The vaccine of the present invention may further comprise a pharmaceutically acceptable suitable adjuvant, carrier and/or excipient, and suitable adjuvants, carriers and excipients are known in the art.

The invention also provides a DNA vaccine against SARS-CoV, the DNA vaccine comprising a vector comprising a polynucleotide encoding a nucleocapsid protein of SARS-CoV operably linked to a promoter and/or Or a polynucleotide encoding a protuberance protein of SARS-CoV. Vectors for constructing DNA vaccines are known in the art, such as the eukaryotic expression vector pcDNA3.1. After obtaining the gene of interest, the DNA vaccine can be constructed by ligating the sequence of the gene of interest into a suitable vector by a known method. In a specific embodiment of the DNA vaccine of the present invention, the polynucleotide encoding a nucleocapsid protein of SARS-CoV has a nucleotide sequence as shown in SEQ ID NO: 1, and the encoding SARS-CoV The polynucleotide of the protuberance protein has the nucleotide sequence as shown in SEQ ID NO: 2.

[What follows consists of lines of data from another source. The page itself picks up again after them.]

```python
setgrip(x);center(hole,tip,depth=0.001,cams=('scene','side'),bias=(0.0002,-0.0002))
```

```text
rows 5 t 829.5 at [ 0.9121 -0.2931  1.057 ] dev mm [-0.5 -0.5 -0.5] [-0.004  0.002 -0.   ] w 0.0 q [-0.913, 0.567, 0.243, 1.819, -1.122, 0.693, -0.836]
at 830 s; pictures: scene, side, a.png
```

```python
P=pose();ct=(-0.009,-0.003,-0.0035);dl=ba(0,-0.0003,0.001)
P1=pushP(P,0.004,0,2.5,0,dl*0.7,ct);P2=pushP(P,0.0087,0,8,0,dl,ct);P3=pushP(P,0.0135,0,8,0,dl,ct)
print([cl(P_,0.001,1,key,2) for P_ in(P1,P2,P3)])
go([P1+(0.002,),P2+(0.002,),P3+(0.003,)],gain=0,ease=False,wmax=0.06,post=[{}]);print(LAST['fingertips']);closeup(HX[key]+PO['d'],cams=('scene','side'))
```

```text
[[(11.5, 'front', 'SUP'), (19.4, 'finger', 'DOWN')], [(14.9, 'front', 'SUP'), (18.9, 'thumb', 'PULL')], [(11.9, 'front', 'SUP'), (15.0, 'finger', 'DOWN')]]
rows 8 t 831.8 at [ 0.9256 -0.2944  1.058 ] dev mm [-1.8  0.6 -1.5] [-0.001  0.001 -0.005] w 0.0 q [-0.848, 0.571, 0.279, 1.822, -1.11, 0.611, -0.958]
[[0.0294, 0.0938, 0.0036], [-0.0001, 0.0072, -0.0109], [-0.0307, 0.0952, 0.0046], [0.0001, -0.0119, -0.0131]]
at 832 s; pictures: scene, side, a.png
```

Another object of the present invention is to provide an immunization method for SARS-CoV which comprises administering to an individual an immunologically effective amount of the replication-type vaccinia virus of the present invention, particularly a vaccinia virus-based Tiantan strain, for SARS-CoV vaccine. The term "effective amount" refers to an amount of a vaccine of the invention sufficient to stimulate an individual to produce cellular and/or humoral immunity against a pathogen, the particular amount of administration and the rate of administration and time of administration will depend on the condition of the individual and may be Make judgments based on the situation. The immunization method of the present invention may further comprise administering to the individual one or more DNA vaccines against SARS-CoV prior to administration of the vaccine, such as the DNA vaccine of the invention described herein. The present inventors have found that an initial immunization by using a DNA vaccine containing a coding sequence of a SARS-CoV nucleocapsid protein and/or a protuberance protein, and an immunization protocol using a SARS-CoV Tiantan recombinant vaccinia virus vaccine (ie, Prime) -boost strategy), can successfully induce high levels of humoral and cellular immune responses and high titer neutralizing antibodies.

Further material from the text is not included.